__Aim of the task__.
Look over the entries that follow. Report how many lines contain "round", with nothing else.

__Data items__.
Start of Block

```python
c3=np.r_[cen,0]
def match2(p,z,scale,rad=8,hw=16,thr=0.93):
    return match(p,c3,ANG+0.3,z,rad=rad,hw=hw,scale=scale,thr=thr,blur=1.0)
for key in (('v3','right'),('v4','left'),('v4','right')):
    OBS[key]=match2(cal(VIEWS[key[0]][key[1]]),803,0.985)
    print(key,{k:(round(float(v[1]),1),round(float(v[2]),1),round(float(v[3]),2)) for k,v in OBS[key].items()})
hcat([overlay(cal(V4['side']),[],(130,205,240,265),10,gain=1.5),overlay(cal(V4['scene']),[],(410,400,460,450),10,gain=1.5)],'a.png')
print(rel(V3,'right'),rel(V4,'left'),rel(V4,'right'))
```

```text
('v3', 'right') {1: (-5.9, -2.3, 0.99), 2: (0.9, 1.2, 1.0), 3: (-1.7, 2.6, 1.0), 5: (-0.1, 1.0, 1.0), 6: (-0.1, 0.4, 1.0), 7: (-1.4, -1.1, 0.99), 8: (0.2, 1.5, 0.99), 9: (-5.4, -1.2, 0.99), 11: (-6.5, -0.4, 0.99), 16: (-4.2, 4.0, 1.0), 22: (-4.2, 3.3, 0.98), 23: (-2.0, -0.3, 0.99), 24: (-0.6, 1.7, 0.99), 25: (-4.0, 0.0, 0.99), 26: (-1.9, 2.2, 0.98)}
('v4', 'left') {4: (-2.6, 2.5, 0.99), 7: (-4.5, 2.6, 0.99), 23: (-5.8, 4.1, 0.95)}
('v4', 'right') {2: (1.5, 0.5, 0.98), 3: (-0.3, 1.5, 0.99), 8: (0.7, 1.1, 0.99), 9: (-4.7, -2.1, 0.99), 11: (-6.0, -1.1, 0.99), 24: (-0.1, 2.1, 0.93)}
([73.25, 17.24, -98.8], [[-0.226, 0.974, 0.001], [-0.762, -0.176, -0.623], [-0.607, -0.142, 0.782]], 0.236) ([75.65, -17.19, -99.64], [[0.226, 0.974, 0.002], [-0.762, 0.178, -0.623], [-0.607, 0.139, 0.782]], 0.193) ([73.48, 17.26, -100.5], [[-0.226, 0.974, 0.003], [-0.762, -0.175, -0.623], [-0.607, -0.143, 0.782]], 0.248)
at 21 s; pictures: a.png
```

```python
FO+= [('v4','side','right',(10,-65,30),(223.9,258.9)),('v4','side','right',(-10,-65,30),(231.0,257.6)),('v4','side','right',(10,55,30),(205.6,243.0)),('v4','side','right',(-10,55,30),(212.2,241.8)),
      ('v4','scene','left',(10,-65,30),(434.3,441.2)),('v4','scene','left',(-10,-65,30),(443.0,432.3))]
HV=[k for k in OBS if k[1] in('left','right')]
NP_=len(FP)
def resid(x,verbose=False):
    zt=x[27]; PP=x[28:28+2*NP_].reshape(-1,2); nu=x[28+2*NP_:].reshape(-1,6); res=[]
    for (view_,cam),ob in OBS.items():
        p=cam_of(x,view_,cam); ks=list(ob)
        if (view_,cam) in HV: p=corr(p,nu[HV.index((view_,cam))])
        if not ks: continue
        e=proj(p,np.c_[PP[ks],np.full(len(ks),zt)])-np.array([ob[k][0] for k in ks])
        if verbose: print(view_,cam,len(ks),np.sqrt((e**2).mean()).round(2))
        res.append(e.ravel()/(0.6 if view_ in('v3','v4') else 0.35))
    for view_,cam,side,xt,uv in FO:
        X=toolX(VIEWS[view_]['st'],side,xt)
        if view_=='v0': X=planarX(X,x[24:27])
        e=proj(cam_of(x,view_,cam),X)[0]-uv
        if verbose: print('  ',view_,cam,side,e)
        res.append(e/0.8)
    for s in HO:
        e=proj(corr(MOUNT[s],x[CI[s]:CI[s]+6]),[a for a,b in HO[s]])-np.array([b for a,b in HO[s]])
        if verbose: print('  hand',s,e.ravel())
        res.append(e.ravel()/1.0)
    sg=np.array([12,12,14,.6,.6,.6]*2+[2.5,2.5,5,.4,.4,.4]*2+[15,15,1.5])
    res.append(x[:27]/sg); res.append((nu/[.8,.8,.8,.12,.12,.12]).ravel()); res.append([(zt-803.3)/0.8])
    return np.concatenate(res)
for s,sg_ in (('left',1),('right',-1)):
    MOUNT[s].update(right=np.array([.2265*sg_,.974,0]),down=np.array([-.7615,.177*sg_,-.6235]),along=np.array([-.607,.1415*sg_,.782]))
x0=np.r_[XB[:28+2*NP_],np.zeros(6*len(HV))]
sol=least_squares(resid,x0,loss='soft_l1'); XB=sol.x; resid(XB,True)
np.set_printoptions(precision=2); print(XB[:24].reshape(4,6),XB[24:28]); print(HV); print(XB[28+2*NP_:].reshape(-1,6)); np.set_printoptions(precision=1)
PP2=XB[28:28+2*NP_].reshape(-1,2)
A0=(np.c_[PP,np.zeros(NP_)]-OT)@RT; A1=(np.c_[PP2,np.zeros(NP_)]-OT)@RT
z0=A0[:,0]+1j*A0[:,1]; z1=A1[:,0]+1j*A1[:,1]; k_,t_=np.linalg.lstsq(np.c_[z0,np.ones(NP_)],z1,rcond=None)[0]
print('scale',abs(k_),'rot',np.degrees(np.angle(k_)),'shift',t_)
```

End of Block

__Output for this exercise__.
2